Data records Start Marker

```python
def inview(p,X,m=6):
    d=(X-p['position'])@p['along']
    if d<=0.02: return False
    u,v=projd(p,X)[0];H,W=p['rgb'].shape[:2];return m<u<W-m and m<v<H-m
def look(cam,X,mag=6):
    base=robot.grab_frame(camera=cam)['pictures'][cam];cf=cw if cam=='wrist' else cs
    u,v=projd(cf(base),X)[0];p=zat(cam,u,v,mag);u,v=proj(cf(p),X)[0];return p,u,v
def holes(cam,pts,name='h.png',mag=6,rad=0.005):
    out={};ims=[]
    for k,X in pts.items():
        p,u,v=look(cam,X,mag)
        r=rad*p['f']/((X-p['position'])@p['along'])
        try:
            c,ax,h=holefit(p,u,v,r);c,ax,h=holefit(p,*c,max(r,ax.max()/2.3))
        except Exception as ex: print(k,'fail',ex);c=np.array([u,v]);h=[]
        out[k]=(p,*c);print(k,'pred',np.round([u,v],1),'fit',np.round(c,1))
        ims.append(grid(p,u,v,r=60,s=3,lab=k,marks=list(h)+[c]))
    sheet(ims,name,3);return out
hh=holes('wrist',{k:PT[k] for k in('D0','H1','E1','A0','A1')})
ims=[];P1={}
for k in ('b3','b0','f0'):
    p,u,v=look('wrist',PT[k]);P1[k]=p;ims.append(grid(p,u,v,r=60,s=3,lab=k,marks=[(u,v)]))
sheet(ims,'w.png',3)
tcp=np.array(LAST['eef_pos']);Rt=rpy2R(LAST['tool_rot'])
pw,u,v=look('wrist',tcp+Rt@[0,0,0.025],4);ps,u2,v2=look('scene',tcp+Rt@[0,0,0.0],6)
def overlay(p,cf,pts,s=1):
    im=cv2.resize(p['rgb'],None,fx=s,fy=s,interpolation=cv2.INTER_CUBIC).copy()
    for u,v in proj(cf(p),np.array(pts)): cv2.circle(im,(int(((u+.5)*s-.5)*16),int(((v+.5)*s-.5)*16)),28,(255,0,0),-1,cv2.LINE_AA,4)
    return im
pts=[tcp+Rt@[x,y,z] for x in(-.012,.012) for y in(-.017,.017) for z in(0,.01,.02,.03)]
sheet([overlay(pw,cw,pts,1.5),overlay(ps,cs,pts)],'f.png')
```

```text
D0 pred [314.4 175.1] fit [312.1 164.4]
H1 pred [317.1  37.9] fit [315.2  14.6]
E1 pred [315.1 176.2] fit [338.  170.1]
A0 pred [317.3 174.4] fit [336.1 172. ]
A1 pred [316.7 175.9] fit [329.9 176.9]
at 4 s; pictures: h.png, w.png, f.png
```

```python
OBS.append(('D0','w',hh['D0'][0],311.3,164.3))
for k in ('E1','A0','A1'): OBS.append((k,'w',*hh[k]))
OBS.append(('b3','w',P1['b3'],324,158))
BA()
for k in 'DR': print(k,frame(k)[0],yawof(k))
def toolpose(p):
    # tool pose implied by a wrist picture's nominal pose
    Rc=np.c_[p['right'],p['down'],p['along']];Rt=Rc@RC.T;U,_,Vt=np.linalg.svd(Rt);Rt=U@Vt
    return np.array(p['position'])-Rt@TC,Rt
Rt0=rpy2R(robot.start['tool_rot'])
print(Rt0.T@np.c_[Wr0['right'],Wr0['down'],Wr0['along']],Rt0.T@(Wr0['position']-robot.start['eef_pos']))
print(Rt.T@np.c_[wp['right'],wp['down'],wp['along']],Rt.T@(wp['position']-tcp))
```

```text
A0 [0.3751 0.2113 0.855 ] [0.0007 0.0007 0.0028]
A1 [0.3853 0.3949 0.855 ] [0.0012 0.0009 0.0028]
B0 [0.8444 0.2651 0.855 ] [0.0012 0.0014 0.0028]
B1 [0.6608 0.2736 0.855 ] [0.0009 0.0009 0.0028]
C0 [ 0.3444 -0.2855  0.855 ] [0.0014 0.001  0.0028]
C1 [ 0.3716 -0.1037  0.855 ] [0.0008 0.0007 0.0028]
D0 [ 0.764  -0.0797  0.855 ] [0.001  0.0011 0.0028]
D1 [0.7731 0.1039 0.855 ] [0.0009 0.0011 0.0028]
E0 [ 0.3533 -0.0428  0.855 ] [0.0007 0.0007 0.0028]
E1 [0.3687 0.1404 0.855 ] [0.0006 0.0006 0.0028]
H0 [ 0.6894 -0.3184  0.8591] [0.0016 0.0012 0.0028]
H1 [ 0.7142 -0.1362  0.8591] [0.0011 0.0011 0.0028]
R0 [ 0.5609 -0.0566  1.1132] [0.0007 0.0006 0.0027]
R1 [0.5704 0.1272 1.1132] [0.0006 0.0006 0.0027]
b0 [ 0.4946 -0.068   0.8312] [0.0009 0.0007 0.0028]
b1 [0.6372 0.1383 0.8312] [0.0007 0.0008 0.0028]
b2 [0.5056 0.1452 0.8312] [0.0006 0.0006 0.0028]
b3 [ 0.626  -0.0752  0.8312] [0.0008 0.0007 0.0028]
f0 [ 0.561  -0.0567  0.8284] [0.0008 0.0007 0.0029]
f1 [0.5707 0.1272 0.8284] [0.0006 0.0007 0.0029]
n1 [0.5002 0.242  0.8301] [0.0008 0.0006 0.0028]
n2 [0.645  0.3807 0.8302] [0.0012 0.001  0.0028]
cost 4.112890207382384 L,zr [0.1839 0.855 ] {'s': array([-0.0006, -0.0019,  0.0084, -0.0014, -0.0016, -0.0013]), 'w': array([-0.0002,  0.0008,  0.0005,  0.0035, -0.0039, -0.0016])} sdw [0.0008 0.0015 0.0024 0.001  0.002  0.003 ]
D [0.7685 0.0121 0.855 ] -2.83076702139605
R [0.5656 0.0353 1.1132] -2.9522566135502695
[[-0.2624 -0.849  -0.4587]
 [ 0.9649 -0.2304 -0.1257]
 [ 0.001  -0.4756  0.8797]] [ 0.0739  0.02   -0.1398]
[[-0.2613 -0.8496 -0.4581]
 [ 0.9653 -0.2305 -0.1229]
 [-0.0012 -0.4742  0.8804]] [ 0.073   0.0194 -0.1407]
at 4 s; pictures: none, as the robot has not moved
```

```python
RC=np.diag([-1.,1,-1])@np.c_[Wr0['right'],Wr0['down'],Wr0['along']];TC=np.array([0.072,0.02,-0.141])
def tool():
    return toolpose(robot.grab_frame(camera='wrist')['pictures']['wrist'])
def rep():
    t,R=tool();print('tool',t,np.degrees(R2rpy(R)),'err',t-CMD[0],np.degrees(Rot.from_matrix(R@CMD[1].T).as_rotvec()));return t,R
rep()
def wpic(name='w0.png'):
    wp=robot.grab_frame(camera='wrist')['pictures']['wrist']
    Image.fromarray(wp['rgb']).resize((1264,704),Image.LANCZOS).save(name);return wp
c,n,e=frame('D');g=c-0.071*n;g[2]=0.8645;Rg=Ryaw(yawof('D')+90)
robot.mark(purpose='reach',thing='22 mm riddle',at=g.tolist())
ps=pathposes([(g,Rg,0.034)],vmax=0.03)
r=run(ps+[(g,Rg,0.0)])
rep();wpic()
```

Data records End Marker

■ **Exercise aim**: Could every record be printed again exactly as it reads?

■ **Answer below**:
```python
def inview(p,X,m=6):
    d=(X-p['position'])@p['along']
    if d<=0.02: return False
    u,v=projd(p,X)[0];H,W=p['rgb'].shape[:2];return m<u<W-m and m<v<H-m
def look(cam,X,mag=6):
    base=robot.grab_frame(camera=cam)['pictures'][cam];cf=cw if cam=='wrist' else cs
    u,v=projd(cf(base),X)[0];p=zat(cam,u,v,mag);u,v=proj(cf(p),X)[0];return p,u,v
def holes(cam,pts,name='h.png',mag=6,rad=0.005):
    out={};ims=[]
    for k,X in pts.items():
        p,u,v=look(cam,X,mag)
        r=rad*p['f']/((X-p['position'])@p['along'])
        try:
            c,ax,h=holefit(p,u,v,r);c,ax,h=holefit(p,*c,max(r,ax.max()/2.3))
        except Exception as ex: print(k,'fail',ex);c=np.array([u,v]);h=[]
        out[k]=(p,*c);print(k,'pred',np.round([u,v],1),'fit',np.round(c,1))
        ims.append(grid(p,u,v,r=60,s=3,lab=k,marks=list(h)+[c]))
    sheet(ims,name,3);return out
hh=holes('wrist',{k:PT[k] for k in('D0','H1','E1','A0','A1')})
ims=[];P1={}
for k in ('b3','b0','f0'):
    p,u,v=look('wrist',PT[k]);P1[k]=p;ims.append(grid(p,u,v,r=60,s=3,lab=k,marks=[(u,v)]))
sheet(ims,'w.png',3)
tcp=np.array(LAST['eef_pos']);Rt=rpy2R(LAST['tool_rot'])
pw,u,v=look('wrist',tcp+Rt@[0,0,0.025],4);ps,u2,v2=look('scene',tcp+Rt@[0,0,0.0],6)
def overlay(p,cf,pts,s=1):
    im=cv2.resize(p['rgb'],None,fx=s,fy=s,interpolation=cv2.INTER_CUBIC).copy()
    for u,v in proj(cf(p),np.array(pts)): cv2.circle(im,(int(((u+.5)*s-.5)*16),int(((v+.5)*s-.5)*16)),28,(255,0,0),-1,cv2.LINE_AA,4)
    return im
pts=[tcp+Rt@[x,y,z] for x in(-.012,.012) for y in(-.017,.017) for z in(0,.01,.02,.03)]
sheet([overlay(pw,cw,pts,1.5),overlay(ps,cs,pts)],'f.png')
```

```text
D0 pred [314.4 175.1] fit [312.1 164.4]
H1 pred [317.1  37.9] fit [315.2  14.6]
E1 pred [315.1 176.2] fit [338.  170.1]
A0 pred [317.3 174.4] fit [336.1 172. ]
A1 pred [316.7 175.9] fit [329.9 176.9]
at 4 s; pictures: h.png, w.png, f.png
```

```python
OBS.append(('D0','w',hh['D0'][0],311.3,164.3))
for k in ('E1','A0','A1'): OBS.append((k,'w',*hh[k]))
OBS.append(('b3','w',P1['b3'],324,158))
BA()
for k in 'DR': print(k,frame(k)[0],yawof(k))
def toolpose(p):
    # tool pose implied by a wrist picture's nominal pose
    Rc=np.c_[p['right'],p['down'],p['along']];Rt=Rc@RC.T;U,_,Vt=np.linalg.svd(Rt);Rt=U@Vt
    return np.array(p['position'])-Rt@TC,Rt
Rt0=rpy2R(robot.start['tool_rot'])
print(Rt0.T@np.c_[Wr0['right'],Wr0['down'],Wr0['along']],Rt0.T@(Wr0['position']-robot.start['eef_pos']))
print(Rt.T@np.c_[wp['right'],wp['down'],wp['along']],Rt.T@(wp['position']-tcp))
```

```text
A0 [0.3751 0.2113 0.855 ] [0.0007 0.0007 0.0028]
A1 [0.3853 0.3949 0.855 ] [0.0012 0.0009 0.0028]
B0 [0.8444 0.2651 0.855 ] [0.0012 0.0014 0.0028]
B1 [0.6608 0.2736 0.855 ] [0.0009 0.0009 0.0028]
C0 [ 0.3444 -0.2855  0.855 ] [0.0014 0.001  0.0028]
C1 [ 0.3716 -0.1037  0.855 ] [0.0008 0.0007 0.0028]
D0 [ 0.764  -0.0797  0.855 ] [0.001  0.0011 0.0028]
D1 [0.7731 0.1039 0.855 ] [0.0009 0.0011 0.0028]
E0 [ 0.3533 -0.0428  0.855 ] [0.0007 0.0007 0.0028]
E1 [0.3687 0.1404 0.855 ] [0.0006 0.0006 0.0028]
H0 [ 0.6894 -0.3184  0.8591] [0.0016 0.0012 0.0028]
H1 [ 0.7142 -0.1362  0.8591] [0.0011 0.0011 0.0028]
R0 [ 0.5609 -0.0566  1.1132] [0.0007 0.0006 0.0027]
R1 [0.5704 0.1272 1.1132] [0.0006 0.0006 0.0027]
b0 [ 0.4946 -0.068   0.8312] [0.0009 0.0007 0.0028]
b1 [0.6372 0.1383 0.8312] [0.0007 0.0008 0.0028]
b2 [0.5056 0.1452 0.8312] [0.0006 0.0006 0.0028]
b3 [ 0.626  -0.0752  0.8312] [0.0008 0.0007 0.0028]
f0 [ 0.561  -0.0567  0.8284] [0.0008 0.0007 0.0029]
f1 [0.5707 0.1272 0.8284] [0.0006 0.0007 0.0029]
n1 [0.5002 0.242  0.8301] [0.0008 0.0006 0.0028]
n2 [0.645  0.3807 0.8302] [0.0012 0.001  0.0028]
cost 4.112890207382384 L,zr [0.1839 0.855 ] {'s': array([-0.0006, -0.0019,  0.0084, -0.0014, -0.0016, -0.0013]), 'w': array([-0.0002,  0.0008,  0.0005,  0.0035, -0.0039, -0.0016])} sdw [0.0008 0.0015 0.0024 0.001  0.002  0.003 ]
D [0.7685 0.0121 0.855 ] -2.83076702139605
R [0.5656 0.0353 1.1132] -2.9522566135502695
[[-0.2624 -0.849  -0.4587]
 [ 0.9649 -0.2304 -0.1257]
 [ 0.001  -0.4756  0.8797]] [ 0.0739  0.02   -0.1398]
[[-0.2613 -0.8496 -0.4581]
 [ 0.9653 -0.2305 -0.1229]
 [-0.0012 -0.4742  0.8804]] [ 0.073   0.0194 -0.1407]
at 4 s; pictures: none, as the robot has not moved
```

```python
RC=np.diag([-1.,1,-1])@np.c_[Wr0['right'],Wr0['down'],Wr0['along']];TC=np.array([0.072,0.02,-0.141])
def tool():
    return toolpose(robot.grab_frame(camera='wrist')['pictures']['wrist'])
def rep():
    t,R=tool();print('tool',t,np.degrees(R2rpy(R)),'err',t-CMD[0],np.degrees(Rot.from_matrix(R@CMD[1].T).as_rotvec()));return t,R
rep()
def wpic(name='w0.png'):
    wp=robot.grab_frame(camera='wrist')['pictures']['wrist']
    Image.fromarray(wp['rgb']).resize((1264,704),Image.LANCZOS).save(name);return wp
c,n,e=frame('D');g=c-0.071*n;g[2]=0.8645;Rg=Ryaw(yawof('D')+90)
robot.mark(purpose='reach',thing='22 mm riddle',at=g.tolist())
ps=pathposes([(g,Rg,0.034)],vmax=0.03)
r=run(ps+[(g,Rg,0.0)])
rep();wpic()
```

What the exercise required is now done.